Analyse de la concurrence
La fragmentation de la réglementation renforce encore l’effet « le gagnant rafle tout ». Dans l’UE, les dispositions simplifiées de la loi sur l’IA pourraient bénéficier aux entreprises européennes de modèles open source, qui jouiraient de coûts de conformité inférieurs et d’une plus forte confiance dans leur marque que les modèles fermés américains. Mais le « Digital Omnibus » n’en est encore qu’à la phase de finalisation ; l’incertitude politique des prochaines années pourrait conduire certains investisseurs à différer leurs investissements dans les centres de données et les jeunes pousses de l’IA. Le Royaume-Uni étend le périmètre de la réglementation des réseaux aux services numériques et aux fournisseurs de services gérés ; les fournisseurs qui assurent à leurs clients une gestion de sécurité de bout en bout se verront offrir de nouveaux débouchés. La loi indienne sur la protection de la vie privée impose aux « fiduciaires de données importants » des évaluations et des audits annuels supplémentaires de l’impact sur les données, ce qui pourrait inciter les jeunes pousses indiennes de petite et moyenne taille à s’associer à de grands fournisseurs de cloud pour tirer parti de leurs outils de conformité existants. La Chine, par le biais d’amendes élevées et d’examens de cybersécurité, renforce encore l’isolement technologique de son marché intérieur vis-à-vis de l’extérieur, au profit des géants technologiques nationaux ; quant aux entreprises étrangères qui souhaitent conserver leur présence en Chine, elles devront s’acquitter de coûts de mise en conformité locale supplémentaires et onéreux. La consolidation du secteur pourrait s’accélérer et les entreprises dotées de capacités complètes de gouvernance des données seront plus compétitives à l’échelle mondiale.## Implications pour les données et la réglementation
Dans une perspective plus large, les mesures de novembre ont enrichi la boîte à outils des futurs mécanismes de gouvernance des données : d’un côté, les décisions d’adéquation de l’UE et les clauses contractuelles types constituent des « connexions souples » pour les flux transfrontières de données ; de l’autre, la localisation des données, privilégiée par la Chine et l’Inde, représente des « frontières dures ». L’arrêt sur l’ePrivacy a une nouvelle fois confirmé la doctrine juridique spéciale de la « primauté du contexte spécifique », ce qui signifie que les entreprises ne peuvent pas s’appuyer sur le consentement unique du RGPD pour couvrir toutes leurs communications marketing. L’approche du Royaume-Uni montre que la cybersécurité et la protection des données vont vers une intégration de plus en plus poussée. Le délai de signalement des violations de données est ramené à 72 heures, avec une double notification aux utilisateurs et aux autorités de contrôle. Cela améliorera la transparence des incidents et conduira les assureurs à réévaluer les risques cyber. Les groupes internationaux doivent se doter d’un radar réglementaire capable de suivre dynamiquement les législations de plus de 260 juridictions dans le monde et d’intégrer les exigences de conformité dans des systèmes essentiels tels que la gestion du consentement, la cartographie des données et la réponse aux incidents, afin de faire face aux frictions réglementaires qui ne cessent d’émerger.

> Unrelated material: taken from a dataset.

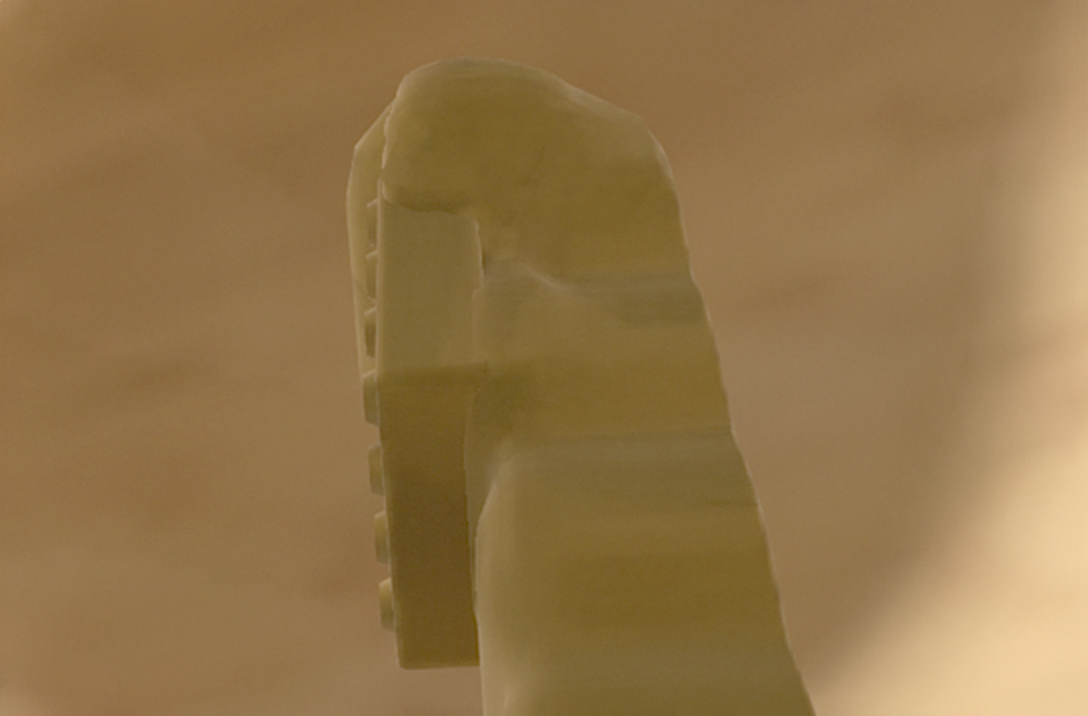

Observation des tendances mondiales
À long terme, cette série de mises à jour concentrées montre que les politiques de l’économie numérique entrent dans les « eaux profondes ». Le Digital Omnibus est la première tentative de gouvernance « groupée » du RGPD, du Data Act, de l’AI Act et de la directive ePrivacy, ce qui indique qu’à l’avenir la réglementation accordera davantage de place à la coordination et à l’interopérabilité entre les textes de loi. Le Royaume-Uni prévoit une mise en œuvre par étapes du DUAA, avec probablement une nouvelle salve de modifications clés en janvier 2026. L’Inde a fixé une période de transition de 18 mois, offrant un « sursis » aux grandes et moyennes entreprises technologiques, mais cela signifie aussi que la fenêtre de concurrence internationale est limitée. La Chine, qui met en œuvre les nouvelles réglementations, a également lancé par la suite des certifications de protection de la vie privée associées, cherchant ainsi à bâtir un écosystème numérique résilient au sein d’un strict cadre de conformité. Ces évolutions pourraient entraîner l’émergence de protocoles d’interopérabilité entre les différents blocs numériques, comme les espaces européens de données en cours de déploiement, le réseau britannique de services de vérification numérique et le cadre indien de partage de données personnelles. La réglementation elle-même devient un modèle économique : les plateformes renforcées par des outils de gestion des risques réglementaires et de gouvernance des données attireront davantage de clients d’entreprise.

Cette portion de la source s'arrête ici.